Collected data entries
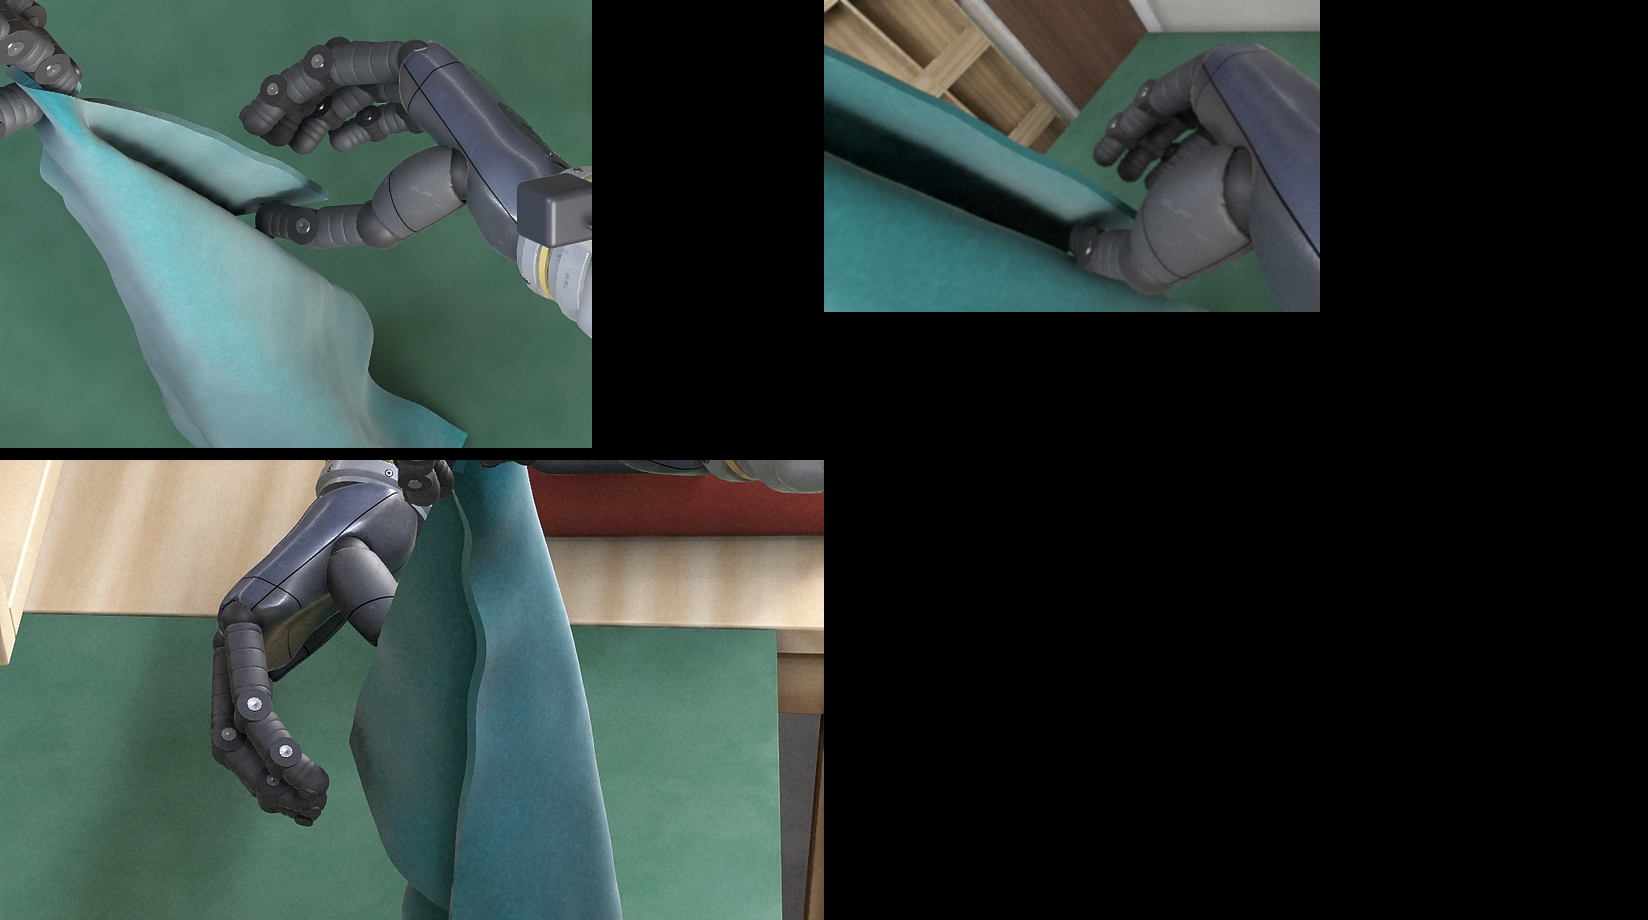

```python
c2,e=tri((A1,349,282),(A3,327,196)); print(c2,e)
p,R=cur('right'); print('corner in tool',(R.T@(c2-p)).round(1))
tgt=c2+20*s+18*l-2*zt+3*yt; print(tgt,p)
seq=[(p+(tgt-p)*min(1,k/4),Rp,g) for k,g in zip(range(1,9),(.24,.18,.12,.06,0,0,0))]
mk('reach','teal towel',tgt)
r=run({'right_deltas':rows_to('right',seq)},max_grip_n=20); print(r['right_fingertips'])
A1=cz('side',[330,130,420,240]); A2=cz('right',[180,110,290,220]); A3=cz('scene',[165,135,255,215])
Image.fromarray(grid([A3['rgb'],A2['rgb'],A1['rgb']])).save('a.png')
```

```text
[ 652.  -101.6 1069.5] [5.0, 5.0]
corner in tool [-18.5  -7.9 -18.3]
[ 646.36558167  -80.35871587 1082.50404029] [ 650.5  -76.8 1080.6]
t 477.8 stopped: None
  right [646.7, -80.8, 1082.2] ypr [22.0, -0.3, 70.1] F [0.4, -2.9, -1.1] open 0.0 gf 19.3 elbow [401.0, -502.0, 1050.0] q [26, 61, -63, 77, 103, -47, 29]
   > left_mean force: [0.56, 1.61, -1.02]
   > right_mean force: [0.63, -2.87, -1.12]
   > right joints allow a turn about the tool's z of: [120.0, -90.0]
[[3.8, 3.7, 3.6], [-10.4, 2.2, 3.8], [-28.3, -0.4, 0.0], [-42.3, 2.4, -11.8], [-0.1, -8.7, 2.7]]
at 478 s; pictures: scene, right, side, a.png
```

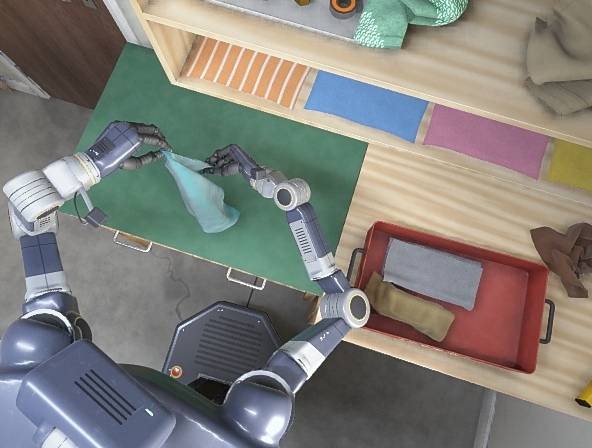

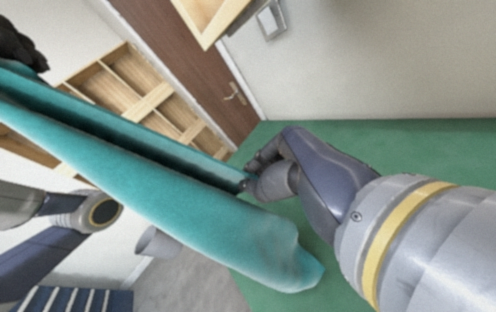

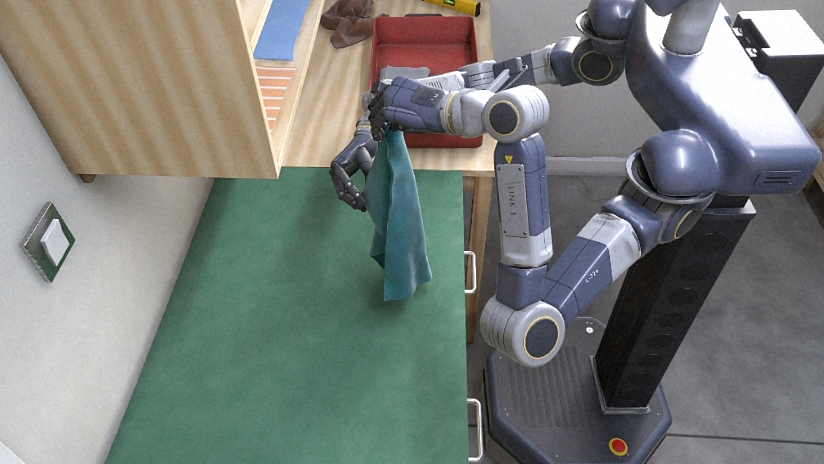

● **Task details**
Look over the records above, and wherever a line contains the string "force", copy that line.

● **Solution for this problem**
   > left_mean force: [0.56, 1.61, -1.02]
   > right_mean force: [0.63, -2.87, -1.12]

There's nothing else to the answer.